Cini Renzo, Moore Scott J., Marzilli Luigi G.
Department of Chemical and Biosystem Sciences and Technologies, University of Siena, Pian dei Mantellini 44, I-53100 Siena, Italy, and Department of Chemistry, Emory University, Atlanta, Georgia 30322.
Inorg Chem. 1998 Dec 28;37(26):6890-6897. doi: 10.1021/ic980666i.
The CH(2)OCH(3) ligand has a large trans influence comparable to that of bulky alkyl groups but lacks the complication of marked steric effects. However, crystals of model complexes with this ligand have proved difficult to obtain. The crystal structures of the cobaloximes reported here, Me(3)BzmCo(DH)(2)CH(2)OCH(3).0.6CH(3)OH (1) and 4-MepyCo(DH)(2)CH(2)OCH(3) (2) [DH = monoanion of dimethylglyoxime, Me(3)Bzm = 1,5,6-trimethylbenzimidazole, and 4-Mepy = 4-methylpyridine], triple the number of cobaloxime structures with CH(2)OCH(3). Also, these are the first structures in this class of models with an N-donor planar heterocyclic axial donor ligand, L. The planes of the Me(3)Bzm and 4-Mepy ligands are almost perpendicular to the respective planes of the four equatorial DH nitrogen donors and bisect the (O(-))N-Co-N(OH) angles. The Co-N(L) bond distances average 2.096(2) Å, confirming the strong trans influence of CH(2)OCH(3). Geometry optimization via molecular mechanics using MacroModel 5.0 and an AMBER-type force field was applied to both cobaloxime-type and imine/oxime-type B(12) models. In our initial work with some imine/oxime models, the calculated structures did not compare well to the solid-state structures. Therefore, adjustments to the force field were evaluated.

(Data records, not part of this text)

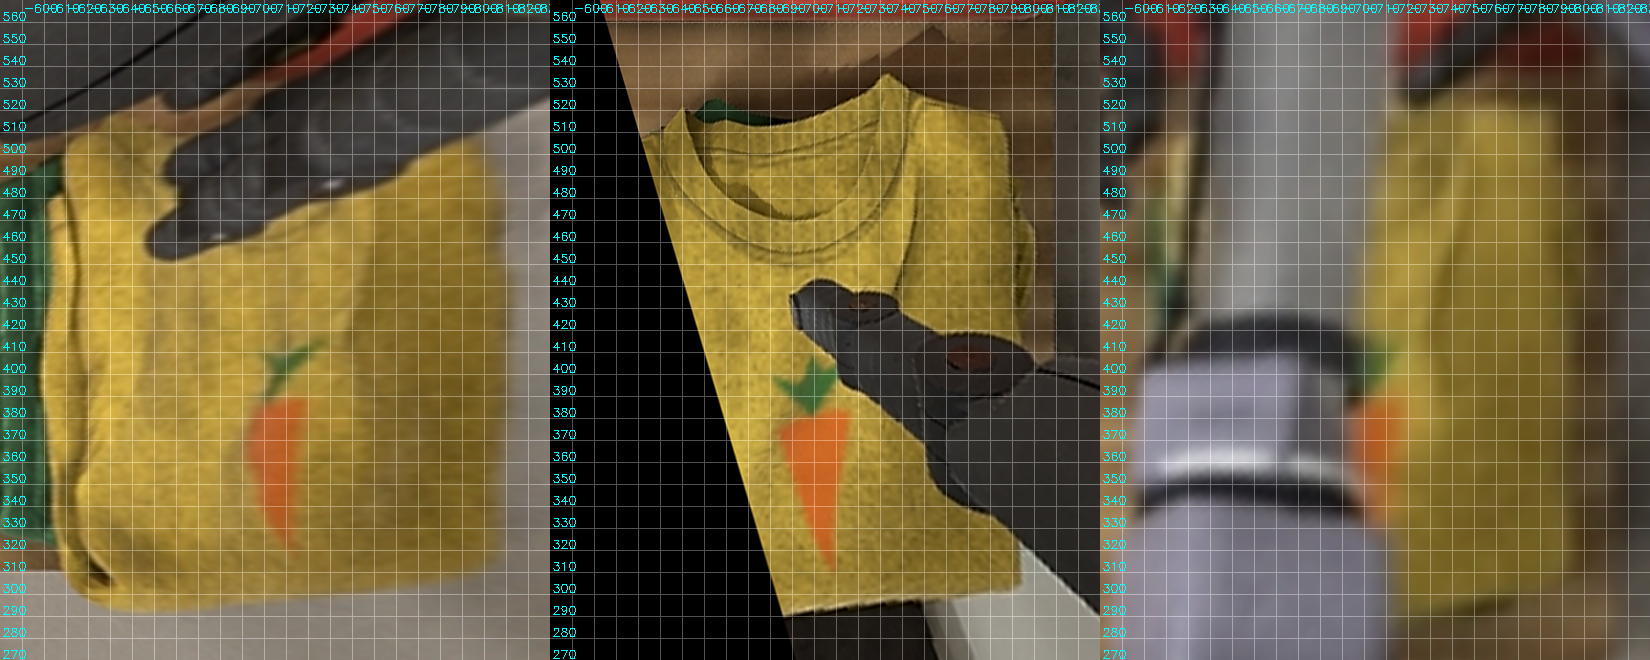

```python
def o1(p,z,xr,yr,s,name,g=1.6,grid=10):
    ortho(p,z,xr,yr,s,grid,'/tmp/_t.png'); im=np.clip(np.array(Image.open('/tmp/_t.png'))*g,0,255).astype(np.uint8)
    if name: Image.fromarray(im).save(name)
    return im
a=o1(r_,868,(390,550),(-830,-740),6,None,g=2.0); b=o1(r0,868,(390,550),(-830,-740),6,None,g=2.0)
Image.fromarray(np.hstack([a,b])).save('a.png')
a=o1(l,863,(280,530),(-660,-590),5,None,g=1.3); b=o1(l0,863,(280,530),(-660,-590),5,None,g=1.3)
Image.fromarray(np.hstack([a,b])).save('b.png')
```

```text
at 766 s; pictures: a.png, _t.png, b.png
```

The major adjustment that improved the fit of the computed and experimental structures was an approximately 10% reduction of the van der Waals (vdw) parameters for both the N donors and the C(sp(2)) atoms linked to the N donors; this adjustment may reflect the electron-withdrawing effect of the metal center. Analysis of (1)H-(13)C coupling constants of Me(3)Bzm lends support to the concept that the atoms in the ligands were modified, but only slightly, by the metal center. To reproduce the dependence of geometric features on the trans influence, different force field parameters for L-Co bonds were used for compounds with weak (Cl) and those with strong (CH(2)OCH(3)) trans influence ligands. These small modifications allowed us to model the structural features of both classes of models well.

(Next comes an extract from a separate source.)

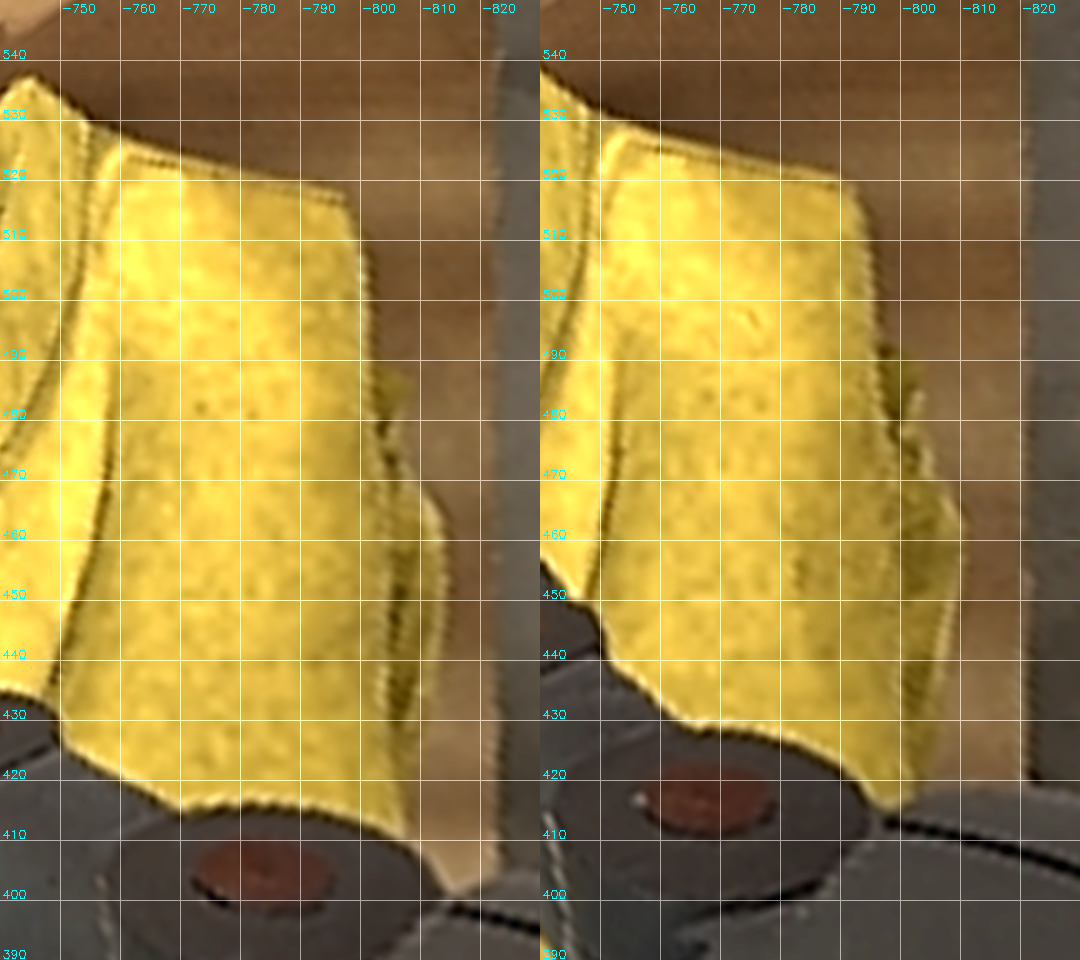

CH₂OCH₃配体具有与庞大烷基相当的大的反位影响,但没有明显空间效应带来的复杂性。然而,已证明难以获得含有该配体的模型配合物的晶体。本文报道的钴胺肟的晶体结构,Me₃BzmCo(DH)₂CH₂OCH₃·0.6CH₃OH (1) 和4-MepyCo(DH)₂CH₂OCH₃ (2) [DH = 二甲基乙二肟的单阴离子,Me₃Bzm = 1,5,6-三甲基苯并咪唑,4-Mepy = 4-甲基吡啶],使含有CH₂OCH₃的钴胺肟结构数量增加了两倍。此外,这些是这类模型中首个具有N供体平面杂环轴向供体配体L的结构。Me₃Bzm和4-Mepy配体的平面几乎垂直于四个赤道面的DH氮供体的各自平面,并平分(O⁻)N-Co-N(OH)角。Co-N(L)键长平均为2.096(2) Å,证实了CH₂OCH₃的强反位影响。使用MacroModel 5.0和AMBER型力场通过分子力学对钴胺肟型和亚胺/肟型B₁₂模型进行了几何优化。在我们对一些亚胺/肟模型的初步工作中,计算得到的结构与固态结构的对比效果不佳。因此,对力场进行了评估。改善计算结构与实验结构拟合度的主要调整是将与N供体相连的N供体和C(sp²)原子的范德华(vdw)参数降低约10%;这种调整可能反映了金属中心的吸电子效应。对Me₃Bzm的¹H-¹³C耦合常数的分析支持了这样的概念,即配体中的原子仅被金属中心轻微修饰。为了重现几何特征对反位影响的依赖性,对于具有弱反位影响配体(Cl)和强反位影响配体(CH₂OCH₃)的化合物,使用了不同的L-Co键力场参数。这些小的修改使我们能够很好地模拟这两类模型的结构特征。